One doesn’t have to speculate about the types of actions that will result in a denial or revocation based on Guideline K – or why the government takes such violations so seriously – the guideline states: “Deliberate or negligent failure to comply with rules and regulations for protecting classified or other sensitive information raises doubt about an individual’s trustworthiness, judgment, reliability, or willingness and ability to safeguard such information, and is a serious security concern.”
Mishandling classified information very, very rarely results in security clearance denial and revocation. In the year 2021, there were just three security clearance denials or revocations based on Guideline K, handling protected information.
Denials or revocations of clearance eligibility often come down to intentional violations, or repeated negligence. Anyone who has worked in a Sensitive Compartmentalized Information Facility probably knows someone who made a mistake around classification procedures at some point – incorrectly storing or filing something, failing to lock something, or other violations will sometimes occur. Like many things in the security clearance process, the response to the violation is in many cases as important as the violation itself. Many cases of clearance denials or revocations involving Guideline K also included two other adjudicative guidelines: Personal Conduct, and/or Misuse of Information Technology Systems.
Here are some specific examples of incidents involving classified information that resulted in a clearance denial or revocation:
- The applicant left a building unsecure; kept combinations to two safes written on a piece of paper in his wallet; and failed to “double-wrap” sensitive material during its transport. The judge noted the applicant’s “carelessness and inattention to established procedures” when charged with the protection of sensitive material.
- The applicant, as the last person to leave the office at night, failed to properly secure the lock before leaving; the applicant downloaded classified information he thought to be unclassified onto the company’s Wide Area Network.
- The applicant “deliberately concealed misuse of an unclassified [employer-issued] computer …This misuse included surfing the Internet, looking at stock quotes, and buying things….A coworker mentioned in passing that a security officer had advised that personal use of the computer was unauthorized. [Applicant] deliberately did not follow the guidance …because he believed it was too rigid and rationalized he did not know what the real policy was…”

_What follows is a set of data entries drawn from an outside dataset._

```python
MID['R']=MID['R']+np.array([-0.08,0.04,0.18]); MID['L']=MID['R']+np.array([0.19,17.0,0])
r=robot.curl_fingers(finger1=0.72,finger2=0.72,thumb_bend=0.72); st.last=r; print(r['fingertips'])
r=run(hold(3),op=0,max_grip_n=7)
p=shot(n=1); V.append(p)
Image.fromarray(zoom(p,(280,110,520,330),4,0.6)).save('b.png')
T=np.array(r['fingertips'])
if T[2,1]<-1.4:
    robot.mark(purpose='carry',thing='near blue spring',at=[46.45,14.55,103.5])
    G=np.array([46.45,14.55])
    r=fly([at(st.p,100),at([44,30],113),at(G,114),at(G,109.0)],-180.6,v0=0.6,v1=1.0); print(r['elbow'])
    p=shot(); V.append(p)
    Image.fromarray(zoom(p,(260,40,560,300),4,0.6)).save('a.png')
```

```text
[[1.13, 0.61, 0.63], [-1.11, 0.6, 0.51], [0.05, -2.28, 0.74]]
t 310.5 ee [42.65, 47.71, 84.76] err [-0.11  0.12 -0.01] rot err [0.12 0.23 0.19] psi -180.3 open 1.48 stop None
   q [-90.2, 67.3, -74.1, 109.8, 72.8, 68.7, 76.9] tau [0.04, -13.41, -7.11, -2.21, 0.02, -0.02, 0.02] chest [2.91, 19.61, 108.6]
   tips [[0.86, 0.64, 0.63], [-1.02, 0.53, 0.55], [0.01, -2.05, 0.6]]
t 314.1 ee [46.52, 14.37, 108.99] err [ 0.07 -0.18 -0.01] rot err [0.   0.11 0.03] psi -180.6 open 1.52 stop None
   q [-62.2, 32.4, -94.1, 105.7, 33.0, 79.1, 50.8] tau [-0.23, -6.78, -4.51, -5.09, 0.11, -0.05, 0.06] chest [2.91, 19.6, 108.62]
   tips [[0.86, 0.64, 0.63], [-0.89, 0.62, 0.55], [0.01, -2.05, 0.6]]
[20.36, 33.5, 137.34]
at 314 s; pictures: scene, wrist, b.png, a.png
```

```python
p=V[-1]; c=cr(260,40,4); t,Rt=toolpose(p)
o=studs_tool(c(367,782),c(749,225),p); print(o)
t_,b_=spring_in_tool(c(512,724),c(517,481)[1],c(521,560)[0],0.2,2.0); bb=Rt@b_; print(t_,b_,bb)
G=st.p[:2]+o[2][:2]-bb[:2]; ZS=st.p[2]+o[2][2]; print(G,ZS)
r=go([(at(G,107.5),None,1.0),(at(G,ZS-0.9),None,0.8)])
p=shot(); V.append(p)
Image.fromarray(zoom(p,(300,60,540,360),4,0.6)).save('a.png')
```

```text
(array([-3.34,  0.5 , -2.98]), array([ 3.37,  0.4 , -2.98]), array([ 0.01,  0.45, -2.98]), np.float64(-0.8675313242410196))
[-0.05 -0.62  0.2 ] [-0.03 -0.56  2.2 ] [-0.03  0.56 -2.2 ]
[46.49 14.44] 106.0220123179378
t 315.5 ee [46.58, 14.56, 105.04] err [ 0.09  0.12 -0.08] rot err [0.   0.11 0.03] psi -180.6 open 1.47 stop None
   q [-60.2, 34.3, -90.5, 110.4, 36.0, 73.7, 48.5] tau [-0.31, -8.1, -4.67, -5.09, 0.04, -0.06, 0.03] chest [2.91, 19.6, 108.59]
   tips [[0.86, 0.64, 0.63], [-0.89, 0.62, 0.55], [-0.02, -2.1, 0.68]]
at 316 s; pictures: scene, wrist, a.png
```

In all of these cases, you’ll note the violations were repeated, or multi-layered. It isn’t the one-time security violation that typically results in a security clearance denial or revocation. And like most things, there are steps individuals can take to mitigate potential negative repercussions.
If you find you have accidentally mishandled classified information:
- Report it to your security officer.
- Take relevant training offered by the Center for Development of Security Excellence and ensure proof of completion is provided to your security officer.
Taking steps to report, rectify, and take responsibility for any violations of security policy are critical in ensuring continued access to classified information. Because willful violation of security policies can be a key indication of a counterintelligence threat, the government tends to look at security violations with particular sensitivity. Mitigating a security violation often requires demonstrating why the behavior is unlikely to reoccur, or because the violation took place under unusual or unexpected circumstances.
Unfortunately, ignorance of policies or procedures is not frequently an adequate mitigator. The government is more likely to look favorably on an applicant who admits guilt or mishandling of information, and then takes steps to receive further training or education around classification procedures, or the specific element of security policy that was violated. Mistakes happen – even with a job as important as protecting classified information. But what matters is accepting responsibility for any incidents that occur, and being transparent about it.